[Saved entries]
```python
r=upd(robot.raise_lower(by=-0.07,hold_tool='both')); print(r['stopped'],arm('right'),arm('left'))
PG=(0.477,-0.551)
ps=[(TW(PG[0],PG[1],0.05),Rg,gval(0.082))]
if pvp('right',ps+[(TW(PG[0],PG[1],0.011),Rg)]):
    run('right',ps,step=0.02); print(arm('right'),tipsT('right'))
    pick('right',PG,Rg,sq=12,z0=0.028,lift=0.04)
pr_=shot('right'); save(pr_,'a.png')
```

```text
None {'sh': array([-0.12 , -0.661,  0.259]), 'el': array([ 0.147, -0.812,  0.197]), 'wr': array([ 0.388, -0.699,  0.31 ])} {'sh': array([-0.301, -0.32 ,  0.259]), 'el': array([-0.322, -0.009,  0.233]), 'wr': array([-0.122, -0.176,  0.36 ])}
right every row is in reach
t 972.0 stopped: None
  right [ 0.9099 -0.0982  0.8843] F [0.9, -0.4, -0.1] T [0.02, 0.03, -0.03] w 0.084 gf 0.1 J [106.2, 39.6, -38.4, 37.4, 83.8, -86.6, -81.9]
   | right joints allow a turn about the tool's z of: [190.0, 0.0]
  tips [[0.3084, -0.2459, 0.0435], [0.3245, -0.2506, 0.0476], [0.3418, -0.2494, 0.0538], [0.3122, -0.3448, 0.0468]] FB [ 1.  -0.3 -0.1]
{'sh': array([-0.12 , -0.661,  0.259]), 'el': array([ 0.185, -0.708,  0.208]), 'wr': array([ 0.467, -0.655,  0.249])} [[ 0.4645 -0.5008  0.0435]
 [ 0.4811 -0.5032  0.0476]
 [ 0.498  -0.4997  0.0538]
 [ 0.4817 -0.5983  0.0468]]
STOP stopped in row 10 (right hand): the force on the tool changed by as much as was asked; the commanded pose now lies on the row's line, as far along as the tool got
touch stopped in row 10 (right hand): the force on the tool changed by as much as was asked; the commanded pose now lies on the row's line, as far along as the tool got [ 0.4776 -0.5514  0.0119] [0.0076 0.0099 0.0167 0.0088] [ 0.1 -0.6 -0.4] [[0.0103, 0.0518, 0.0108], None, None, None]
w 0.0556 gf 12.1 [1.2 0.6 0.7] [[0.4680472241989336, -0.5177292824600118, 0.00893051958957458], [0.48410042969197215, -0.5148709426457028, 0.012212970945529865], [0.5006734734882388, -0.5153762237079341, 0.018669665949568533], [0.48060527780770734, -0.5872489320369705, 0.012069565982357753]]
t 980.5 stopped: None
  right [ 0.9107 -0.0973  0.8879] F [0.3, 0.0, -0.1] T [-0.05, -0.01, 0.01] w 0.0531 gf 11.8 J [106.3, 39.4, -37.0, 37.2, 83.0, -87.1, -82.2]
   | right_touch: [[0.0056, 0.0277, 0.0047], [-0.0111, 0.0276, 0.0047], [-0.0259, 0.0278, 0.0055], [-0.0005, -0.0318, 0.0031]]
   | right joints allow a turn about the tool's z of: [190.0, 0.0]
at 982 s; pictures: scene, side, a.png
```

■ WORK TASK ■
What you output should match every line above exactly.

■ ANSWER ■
```python
r=upd(robot.raise_lower(by=-0.07,hold_tool='both')); print(r['stopped'],arm('right'),arm('left'))
PG=(0.477,-0.551)
ps=[(TW(PG[0],PG[1],0.05),Rg,gval(0.082))]
if pvp('right',ps+[(TW(PG[0],PG[1],0.011),Rg)]):
    run('right',ps,step=0.02); print(arm('right'),tipsT('right'))
    pick('right',PG,Rg,sq=12,z0=0.028,lift=0.04)
pr_=shot('right'); save(pr_,'a.png')
```

```text
None {'sh': array([-0.12 , -0.661,  0.259]), 'el': array([ 0.147, -0.812,  0.197]), 'wr': array([ 0.388, -0.699,  0.31 ])} {'sh': array([-0.301, -0.32 ,  0.259]), 'el': array([-0.322, -0.009,  0.233]), 'wr': array([-0.122, -0.176,  0.36 ])}
right every row is in reach
t 972.0 stopped: None
  right [ 0.9099 -0.0982  0.8843] F [0.9, -0.4, -0.1] T [0.02, 0.03, -0.03] w 0.084 gf 0.1 J [106.2, 39.6, -38.4, 37.4, 83.8, -86.6, -81.9]
   | right joints allow a turn about the tool's z of: [190.0, 0.0]
  tips [[0.3084, -0.2459, 0.0435], [0.3245, -0.2506, 0.0476], [0.3418, -0.2494, 0.0538], [0.3122, -0.3448, 0.0468]] FB [ 1.  -0.3 -0.1]
{'sh': array([-0.12 , -0.661,  0.259]), 'el': array([ 0.185, -0.708,  0.208]), 'wr': array([ 0.467, -0.655,  0.249])} [[ 0.4645 -0.5008  0.0435]
 [ 0.4811 -0.5032  0.0476]
 [ 0.498  -0.4997  0.0538]
 [ 0.4817 -0.5983  0.0468]]
STOP stopped in row 10 (right hand): the force on the tool changed by as much as was asked; the commanded pose now lies on the row's line, as far along as the tool got
touch stopped in row 10 (right hand): the force on the tool changed by as much as was asked; the commanded pose now lies on the row's line, as far along as the tool got [ 0.4776 -0.5514  0.0119] [0.0076 0.0099 0.0167 0.0088] [ 0.1 -0.6 -0.4] [[0.0103, 0.0518, 0.0108], None, None, None]
w 0.0556 gf 12.1 [1.2 0.6 0.7] [[0.4680472241989336, -0.5177292824600118, 0.00893051958957458], [0.48410042969197215, -0.5148709426457028, 0.012212970945529865], [0.5006734734882388, -0.5153762237079341, 0.018669665949568533], [0.48060527780770734, -0.5872489320369705, 0.012069565982357753]]
t 980.5 stopped: None
  right [ 0.9107 -0.0973  0.8879] F [0.3, 0.0, -0.1] T [-0.05, -0.01, 0.01] w 0.0531 gf 11.8 J [106.3, 39.4, -37.0, 37.2, 83.0, -87.1, -82.2]
   | right_touch: [[0.0056, 0.0277, 0.0047], [-0.0111, 0.0276, 0.0047], [-0.0259, 0.0278, 0.0055], [-0.0005, -0.0318, 0.0031]]
   | right joints allow a turn about the tool's z of: [190.0, 0.0]
at 982 s; pictures: scene, side, a.png
```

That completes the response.